То, что сейчас строго соблюдается в авиации: своевременное проведение регламентных работ, ремонта, недопущение перегрузок воздушного судна, раньше, можно сказать, и не соблюдалось. Отсюда аварии, вынужденные посадки, которые тогда легче всего было объяснить вредительством.
В агенты польской разведки, помимо Кливе и Семенюка, были также зачислены старший инженер Обской авиалинии Александр Петрович Татаренко, инженер Георгий Иванович Деденев, начальник Тюменского аэропорта Николай Нестерович Шолохов и авиатехник Яков Афанасьевич Неруш. Чудом удалось выжить только одному — Нерушу. Его выпустили через пять месяцев. Остальные были приговорены к высшей мере наказания. Их расстреляли в Омске в день вынесения приговора — 16 октября 1938 года.
Сорок лет назад этих людей реабилитировали одними из первых после XX съезда партии. Этому способствовала настойчивость жены Кливе — Александры Ивановны, которая в своём письме на имя Хрущёва писала, что «память мужа священна для меня и для нашей дочери». Она была уверена в его невиновности и «носила его фамилию, несмотря на невзгоды, мытарства и унижения, которые перенесла за все эти 18 лет». Письмо датировано 11 января 1956 года.

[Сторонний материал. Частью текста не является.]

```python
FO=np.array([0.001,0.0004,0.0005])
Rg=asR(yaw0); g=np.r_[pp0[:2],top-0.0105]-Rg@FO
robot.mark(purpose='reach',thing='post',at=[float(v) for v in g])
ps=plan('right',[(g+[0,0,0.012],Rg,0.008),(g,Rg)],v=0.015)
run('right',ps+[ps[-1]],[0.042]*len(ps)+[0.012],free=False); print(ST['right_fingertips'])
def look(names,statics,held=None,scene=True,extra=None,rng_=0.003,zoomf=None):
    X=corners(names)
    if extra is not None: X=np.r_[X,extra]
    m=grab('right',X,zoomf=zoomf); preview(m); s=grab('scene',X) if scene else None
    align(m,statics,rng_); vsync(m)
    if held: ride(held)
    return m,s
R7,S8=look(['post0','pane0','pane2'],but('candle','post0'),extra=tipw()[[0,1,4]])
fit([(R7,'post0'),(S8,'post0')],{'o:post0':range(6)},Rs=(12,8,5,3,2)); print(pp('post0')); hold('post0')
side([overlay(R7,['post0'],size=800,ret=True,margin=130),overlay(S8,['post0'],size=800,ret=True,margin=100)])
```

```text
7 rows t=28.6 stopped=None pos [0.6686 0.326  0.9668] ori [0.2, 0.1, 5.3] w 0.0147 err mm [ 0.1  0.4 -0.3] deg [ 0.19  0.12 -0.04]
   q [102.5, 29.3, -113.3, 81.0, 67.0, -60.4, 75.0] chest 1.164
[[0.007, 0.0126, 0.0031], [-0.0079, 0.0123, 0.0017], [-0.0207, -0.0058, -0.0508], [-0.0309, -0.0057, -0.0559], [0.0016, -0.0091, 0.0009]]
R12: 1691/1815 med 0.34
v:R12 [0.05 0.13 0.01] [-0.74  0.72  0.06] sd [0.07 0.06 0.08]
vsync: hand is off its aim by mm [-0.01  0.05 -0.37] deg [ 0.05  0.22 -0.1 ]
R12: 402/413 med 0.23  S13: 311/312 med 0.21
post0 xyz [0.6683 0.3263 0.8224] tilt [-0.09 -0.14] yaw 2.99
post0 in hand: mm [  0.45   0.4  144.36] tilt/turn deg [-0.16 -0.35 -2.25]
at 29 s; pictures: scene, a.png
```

Александра Ивановна Кливе писала: «В том случае, если его нет в живых, прошу посмертно реабилитировать мужа и очистить нашу фамилию от клеветы и грязи». Целый год сотрудники Тюменского управления КГБ разбирались в деле Кливе. Снова были отправлены запросы в Ташкент, Москву, Ленинград. КГБ по своим каналам проверял шпионскую сеть, которая могла быть задействована в довоенное время. Обратились за помощью в Министерство безопасности Польши. И никаких следов работы на польскую, германскую, английскую, чешскую разведки Кливе и Семенюка не обнаружили. Обвинение с приговоренных к расстрелу В.И. Кливе, В.П. Семенюка, Г.И. Деденева, А.П. Татаренко, Н.Н. Шолохова было снято 11 января 1957 года. Ровно через год после того, как Александра Ивановна обратилась с письмом к Хрущёву и в военную прокуратуру.

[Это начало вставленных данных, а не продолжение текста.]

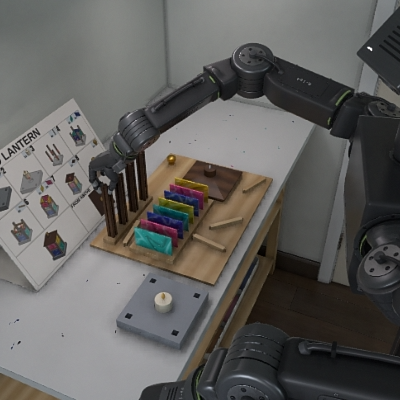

…Их роман с Владимиром Ивановичем Кливе начался в Ташкенте, где он работал крупным руководителем, а она, судя по всему, отбывала ссылку. В холодном декабре 1936 года, не дождавшись мужа из Сочи, Александра Ивановна, не испугавшись, отправилась из Москвы в Омск и, проведя много часов в очередях, всё-таки отыскала своего мужа и смогла передать ему тёплые вещи.
В конце 1938 года она получила письмо, где муж просил выслать ему посылку на кабинет №37 Омского управления НКВД. По всей видимости, письмо шло долгими окольными путями. Когда она его получила, Владимир Иванович был уже расстрелян. Но она не знала и не хотела в это верить, а продолжала ежегодно наведываться в справочное бюро НКВД-МГБ, где ей сообщали, что он осуждён к 10 годам лишения свободы без права переписки, потом вообще перестали отвечать. А в конце 1955 года получила ответ, что следственного дела на её мужа не существует, а поэтому судьба его неизвестна. После этого она написала на имя Хрущёва и добилась своего.
Не нам судить, был ли мужественным человеком Владимир Иванович Кливе (мы не жили в то время и не были поставлены в жестокие обстоятельства), но то, что его жена, занимавшая скромную должность бухгалтера аптечного склада в Москве, была женщиной незаурядной и мужественной — это факт.
…Как всё переплелось в этой истории: осколки дворянства, ссылка, самолёты, катастрофы, доносы, пытки, шпиономания, страх, любовь, расстрел. Незабываемый 1937.